Morrigan narrowed his eyes at the floating orb. "You are underestimating me severely. I will not lose here."

"Well, you are off to a great start with Mercury plundering your war chest," Arachne pointed out and snickered. "Don't think I didn't see that."

"I can make more gold, just like this," Morrigan said, snipping his fingers. "At worst, she has delayed me. My primary objective is in no danger."

"And what would that be?"

"Oh, just preventing her from exploiting the gap she opened in the old bat's defences. I have no intention of attacking him myself. What for? His land is useless, but if she wants it, she'll have to fight him again! Meanwhile, I'll be waiting and building my power while both sides expend their forces." Looking smug, the Keeper stuffed an entire bunch of grapes into his mouth. Some of the sticky juice escaped his lips and trickled down his huge chin.

"A plug on a hole. What a glorious role you have chosen for yourself. Yet even that simple task will be beyond you. As I told you before, what you don't know about Mercury will get you burnt."

"Oh, slink back into whatever hole you crawled out of," Morrigan dismissed his equal and reached out over the pillows to grab one of his attendants by her shapely leg. With a squeal of surprise and pain, the woman was pulled over as he prepared to indulge in other appetites.
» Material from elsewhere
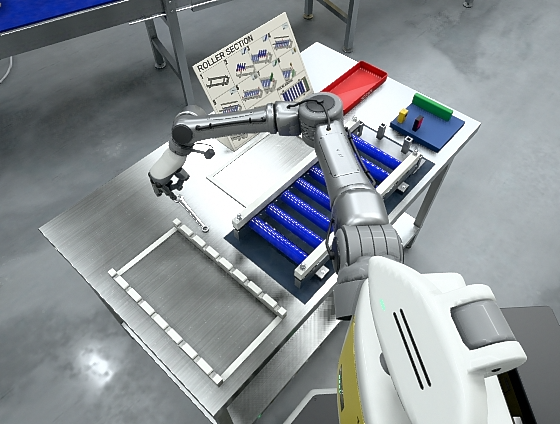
Ami dropped the loot unceremoniously in her own treasure chamber, where it landed on the ground with a soft thud. A rat scuttled out of the shadows and approached cautiously, twitching its nose as it sniffed the new box. Moments later, it let out an offended squeak and bounded away, bleeding from its nostrils. Bile demons, the young Keeper shuddered. A locked room would concentrate the smell...
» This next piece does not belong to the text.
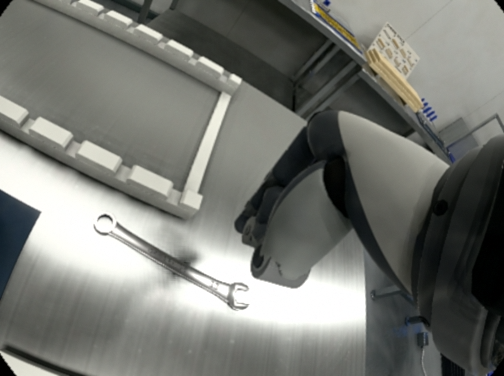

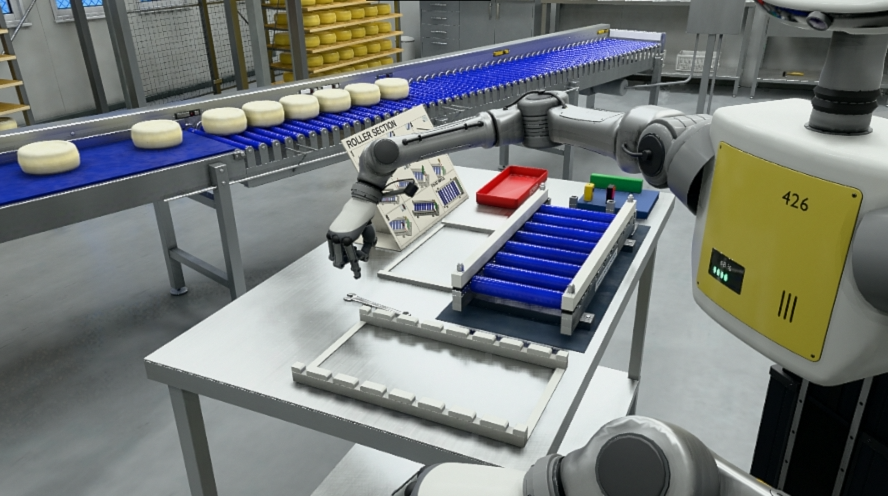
Putting thoughts about evil poison gas out of her mind for now, Ami rushed to the aid of her troops, who were dealing with the task of ridding her dungeon of the enemies infesting it. Cathy and Marda were advancing toward the largest of the breaches on foot, making sure that they did not bypass any enemies that would then be able to sneak attack them from behind. The blonde swordswoman was no slouch, but despite her senshi enchantments, Marda was making her look like a rank amateur in comparison. The armoured troll was a whirling dervish of destruction that cut like a buzz saw through any resistance the duo encountered. The blurring head of her hammer homed in unerringly on any encountered ghosts and skeletons, dispatching them at such a speed that Cathy found her time more usefully occupied by casting Shabon Spray whenever it proved convenient. Ami could feel the drain on her magic reserves whenever the warrior borrowed power from her, but since she was only using the senshi's initial attack, that was barely an inconvenience to the young Keeper. Reassured that the two could handle themselves, she deposited a few rats behind them. She instructed the rodents to claim any new ice that Cathy produced while sealing up the sections of the iceberg that would become compromised by cracks as soon as Jadeite's glamour faded away and the vessel reverted to its damaged state. For her part, Ami was walling off sections of the ship after her troops had passed through, preventing hiding spectres from getting into already cleared rooms. Constructing walls with the dungeon heart to block off passages was proving surprisingly difficult. It was almost as if the artefact was reluctant to give up any part of the territory it had claimed and refused to cover it up. However, it had no problems with cladding over a conjured wall of ice, so Ami used this workaround. She supposed she should be grateful to Keeper Whoever-It-Was for providing the funds she was using up with her rapid construction, even if a full third of the chest's contents had evaporated into a mist of motes when she had attempted to use it. Satisfied with her progress, she checked how her warriors in the less important parts of the dungeons were doing.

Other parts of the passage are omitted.